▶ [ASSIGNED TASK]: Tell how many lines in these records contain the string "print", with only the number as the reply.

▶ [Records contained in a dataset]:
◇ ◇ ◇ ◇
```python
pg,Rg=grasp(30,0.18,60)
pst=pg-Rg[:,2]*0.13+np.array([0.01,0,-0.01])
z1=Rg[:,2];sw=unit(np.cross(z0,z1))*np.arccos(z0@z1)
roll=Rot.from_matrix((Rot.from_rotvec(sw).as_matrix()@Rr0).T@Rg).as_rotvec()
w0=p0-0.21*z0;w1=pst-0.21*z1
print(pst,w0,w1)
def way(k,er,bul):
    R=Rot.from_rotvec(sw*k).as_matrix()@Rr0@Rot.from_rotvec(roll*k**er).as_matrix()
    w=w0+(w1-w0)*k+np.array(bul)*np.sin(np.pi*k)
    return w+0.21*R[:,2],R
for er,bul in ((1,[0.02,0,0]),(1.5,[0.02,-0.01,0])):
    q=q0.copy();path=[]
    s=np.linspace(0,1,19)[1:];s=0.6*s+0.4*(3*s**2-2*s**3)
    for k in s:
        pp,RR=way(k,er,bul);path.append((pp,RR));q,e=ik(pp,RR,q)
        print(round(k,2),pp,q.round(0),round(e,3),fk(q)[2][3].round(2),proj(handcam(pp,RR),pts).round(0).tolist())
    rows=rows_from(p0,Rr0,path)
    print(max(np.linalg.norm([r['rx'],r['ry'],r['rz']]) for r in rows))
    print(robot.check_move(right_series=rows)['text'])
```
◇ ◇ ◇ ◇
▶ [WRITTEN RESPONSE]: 4